Sharla Bugarin, one of readers of my eNewsletter, Your Uplift, wrote:
“In my work I find one of the most challenging aspects many patients face in their recoveries is the stigma they face in regards to personality disorders and addictions. There are such awful preconceived ideas about these populations that add a lot of barriers for change and resilience in their lives. Any resources or knowledge you have to share for this would be great!”
After reading Sharla’s note, I began to ask myself, “What is stigma?” and “Who is stigmatized?“ Many people want to belong and yet experience judgement, discrimination, and rejection. In high school I did not fit in. I came from a poor home, had unidentified learning difficulties, and wore barn boots with my aunt’s mis-fitting coat.
What is Stigma?
The Oxford Dictionary definition of stigma is:
A mark of disgrace associated with a particular circumstance, quality, or person: the stigma of mental disorder or to be a non-reader carries a social stigma.
Those who have experienced the judgement of stigmatization often feel shame (a discomfort in merely being), distrust, embarrassment, hopeless, depressed, and angry. As a result, they can become secretive, withdrawn, and isolated.
So who are these stigmatized people? How do researchers describe those who are shamed, distanced from the culture norm, and stigmatized?
In 1963 the sociologist, Erving Goffman, published Stigma: Notes on the Management of Spoiled Identity. Goffman Stigma is described in three categories of social stigma:
- Physical: Those who look different may be missing body parts. They may have scars, burns or birth abnormalities. They have different skin colour, a slight body (anorexia nervosa), a heavy body (obesity), or wear barn boots to high school.
- Character: Those who have deviated from our cultural norms in behaviour, preferences or personality may act differently because of a sexual preference, dropping out of school, mental disabilities (brain impairment), learning disabilities, mental illness, addictions (misusing alcohol, illegal drugs, gambling, sex) or breaking the law. Even when these people have their behaviours in control they tend to be shunned and judged.

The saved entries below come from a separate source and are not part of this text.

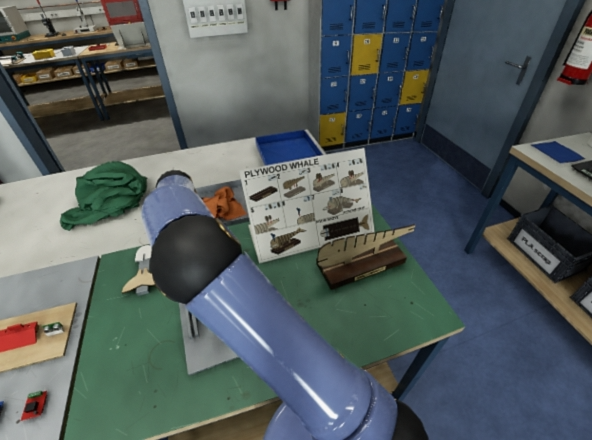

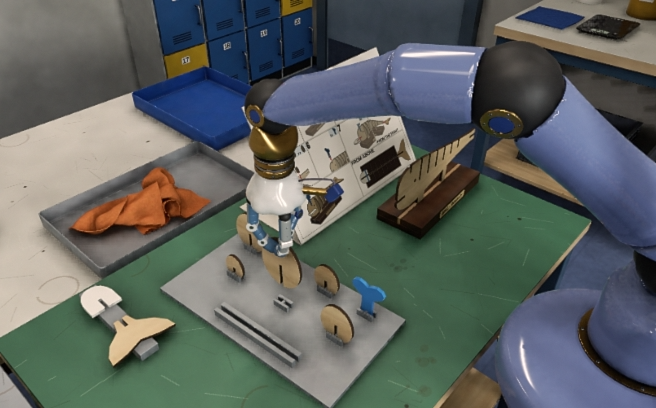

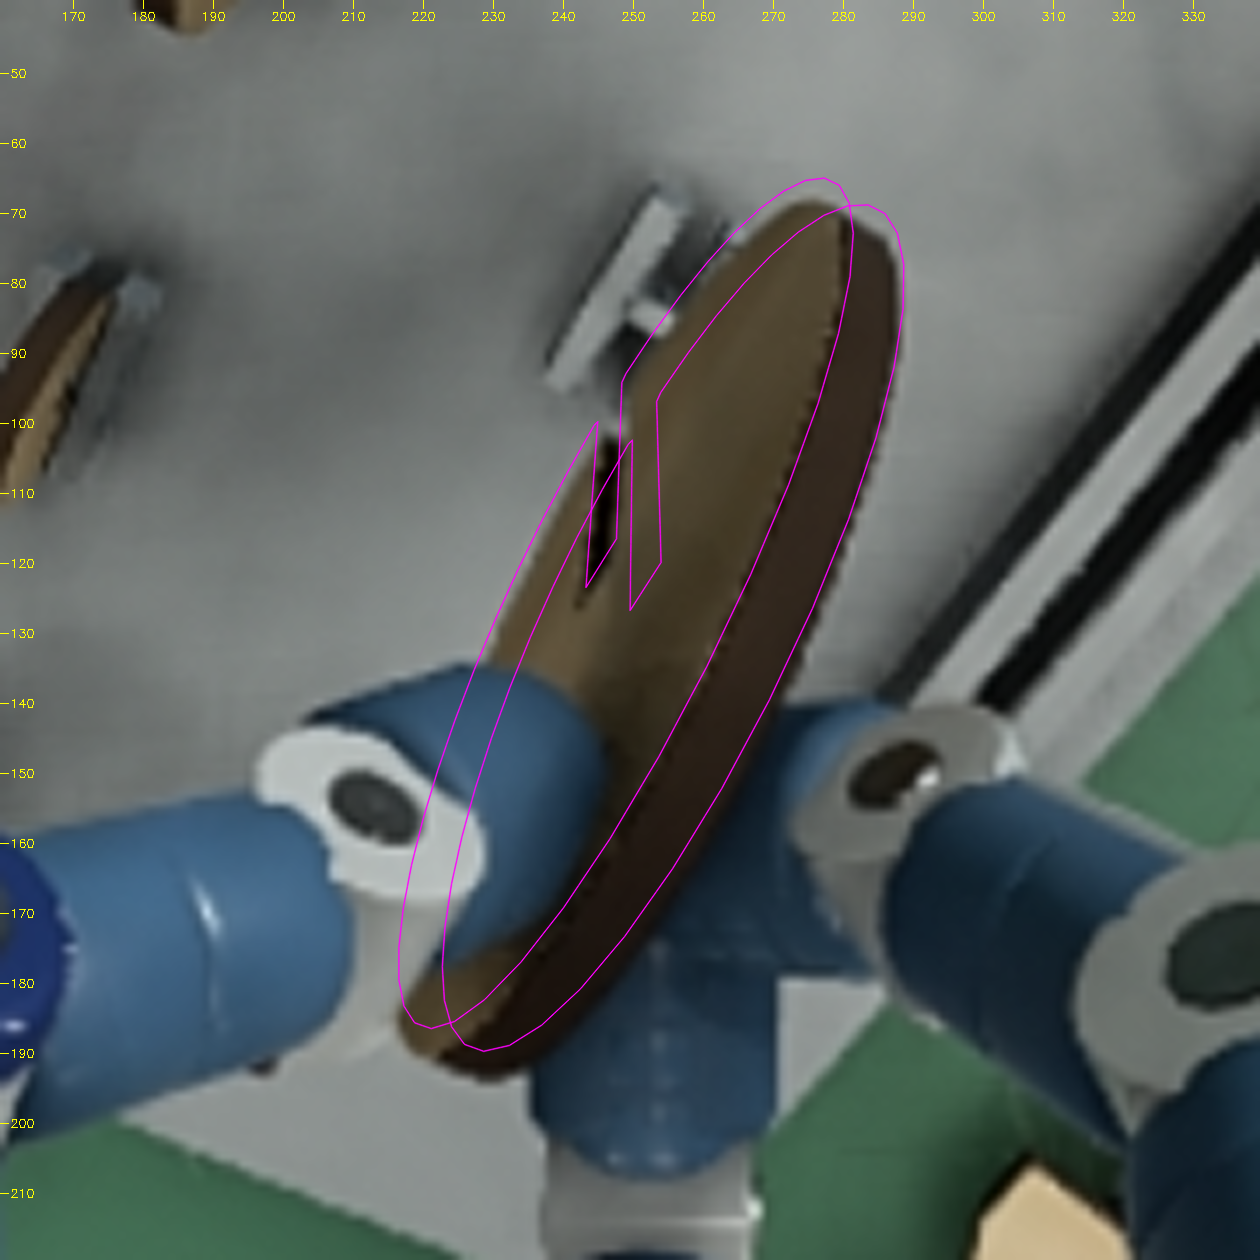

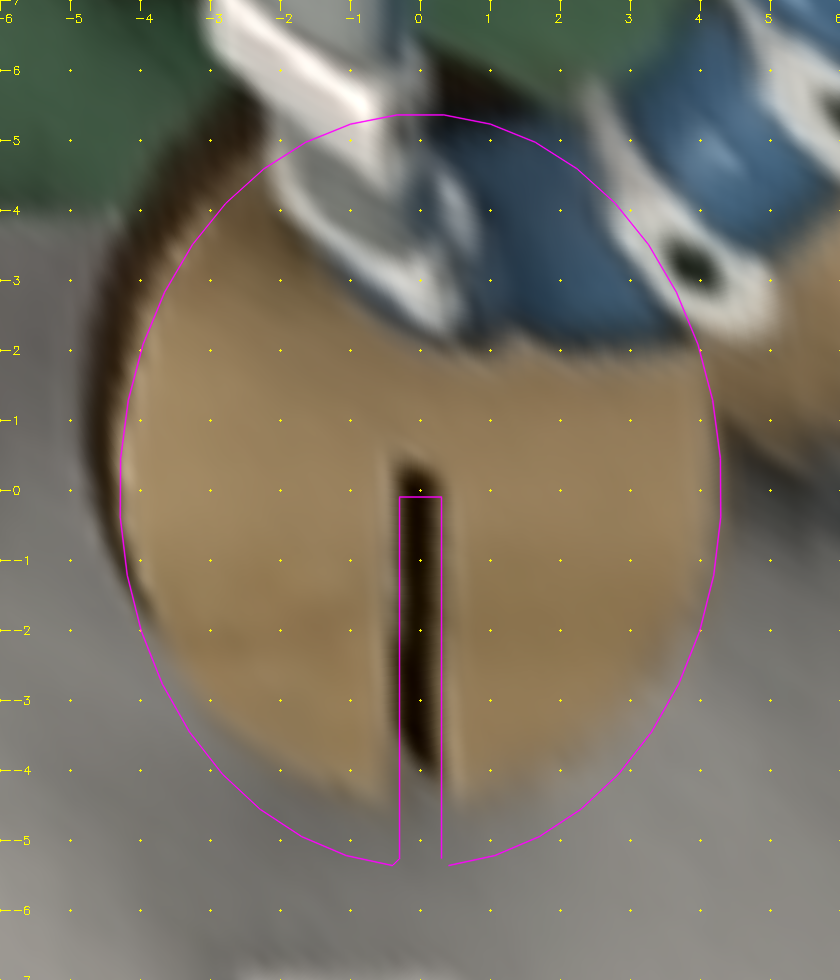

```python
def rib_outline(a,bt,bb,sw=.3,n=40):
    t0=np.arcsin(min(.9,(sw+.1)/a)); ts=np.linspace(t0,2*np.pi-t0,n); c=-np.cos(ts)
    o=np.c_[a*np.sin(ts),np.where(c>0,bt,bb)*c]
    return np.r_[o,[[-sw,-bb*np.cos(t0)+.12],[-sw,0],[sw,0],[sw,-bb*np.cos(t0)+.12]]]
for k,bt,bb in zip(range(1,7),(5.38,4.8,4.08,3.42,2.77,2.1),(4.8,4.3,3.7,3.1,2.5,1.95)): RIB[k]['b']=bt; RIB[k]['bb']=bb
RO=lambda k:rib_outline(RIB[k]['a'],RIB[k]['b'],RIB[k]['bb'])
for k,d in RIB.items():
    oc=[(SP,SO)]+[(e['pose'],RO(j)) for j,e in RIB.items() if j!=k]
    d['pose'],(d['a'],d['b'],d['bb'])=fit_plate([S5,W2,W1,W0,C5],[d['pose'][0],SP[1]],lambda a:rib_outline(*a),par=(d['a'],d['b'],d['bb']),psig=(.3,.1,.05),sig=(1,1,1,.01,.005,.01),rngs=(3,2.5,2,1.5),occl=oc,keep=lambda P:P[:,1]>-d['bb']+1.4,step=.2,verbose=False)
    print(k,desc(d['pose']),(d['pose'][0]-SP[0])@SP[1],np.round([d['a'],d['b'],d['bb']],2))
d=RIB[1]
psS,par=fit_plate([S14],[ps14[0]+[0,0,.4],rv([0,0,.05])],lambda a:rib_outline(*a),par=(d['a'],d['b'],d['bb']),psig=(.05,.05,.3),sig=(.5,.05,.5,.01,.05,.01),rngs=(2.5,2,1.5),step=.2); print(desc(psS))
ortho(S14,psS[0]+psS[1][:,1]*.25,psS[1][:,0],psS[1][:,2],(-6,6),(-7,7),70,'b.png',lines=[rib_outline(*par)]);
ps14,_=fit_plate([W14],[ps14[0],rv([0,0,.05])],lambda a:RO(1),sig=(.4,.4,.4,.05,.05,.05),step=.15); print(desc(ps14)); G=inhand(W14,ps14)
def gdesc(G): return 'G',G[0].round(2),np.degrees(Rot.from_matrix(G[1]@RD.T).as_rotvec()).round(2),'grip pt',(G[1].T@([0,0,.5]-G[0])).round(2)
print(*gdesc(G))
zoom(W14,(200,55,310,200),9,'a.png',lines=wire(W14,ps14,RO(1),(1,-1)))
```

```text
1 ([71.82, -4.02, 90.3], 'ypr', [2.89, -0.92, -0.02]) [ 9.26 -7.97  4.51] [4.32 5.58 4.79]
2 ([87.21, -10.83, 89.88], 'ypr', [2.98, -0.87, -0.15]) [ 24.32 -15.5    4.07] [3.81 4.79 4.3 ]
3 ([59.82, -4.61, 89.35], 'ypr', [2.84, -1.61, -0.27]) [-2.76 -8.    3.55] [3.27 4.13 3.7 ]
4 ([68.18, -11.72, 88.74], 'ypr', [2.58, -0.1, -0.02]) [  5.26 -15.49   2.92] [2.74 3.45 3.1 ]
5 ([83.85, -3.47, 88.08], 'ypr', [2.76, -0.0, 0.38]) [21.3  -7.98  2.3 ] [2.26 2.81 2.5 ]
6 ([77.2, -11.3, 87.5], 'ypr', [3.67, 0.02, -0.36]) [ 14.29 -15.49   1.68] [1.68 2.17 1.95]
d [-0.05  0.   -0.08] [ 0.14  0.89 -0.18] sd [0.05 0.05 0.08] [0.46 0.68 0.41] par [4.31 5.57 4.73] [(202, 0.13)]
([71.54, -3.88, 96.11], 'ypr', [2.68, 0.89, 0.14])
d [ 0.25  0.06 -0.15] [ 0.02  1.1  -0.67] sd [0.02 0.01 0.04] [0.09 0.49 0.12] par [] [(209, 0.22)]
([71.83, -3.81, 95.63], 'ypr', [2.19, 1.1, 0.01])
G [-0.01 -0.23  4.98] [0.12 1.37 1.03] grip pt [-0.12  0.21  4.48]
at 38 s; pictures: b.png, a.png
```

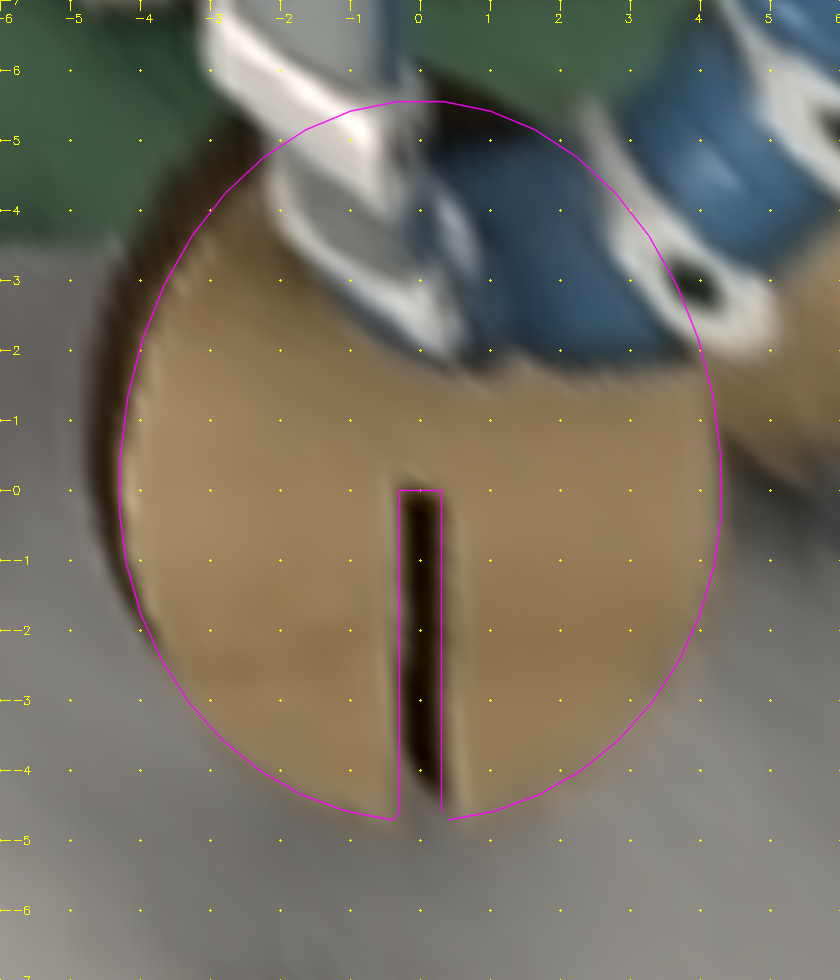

- Tribal: Those who belong to a different collective or religion outside the predominant ethnic, nationality or religious group vary greatly depending on their community and country.
Seven Ways we Can Avoid Stigmatizing Others
- Question our assumptions about those we meet who are different in some way.
- Delete from our vocabulary judgemental and derogatory terms such as wacko, crazy, SICK, nut bar, retard, delusional and freak.
- Challenge the stereotypes of deviants presented by the media as in television shows and horror movies. The fact is that many people who are stigmatized are more often the victims of crime rather than the perpetrators.
- Educate ourselves about conditions and diagnoses of those with whom we interface at work, at home, and in our communities.
- Speak up when we witness judgement, labelling and misunderstanding.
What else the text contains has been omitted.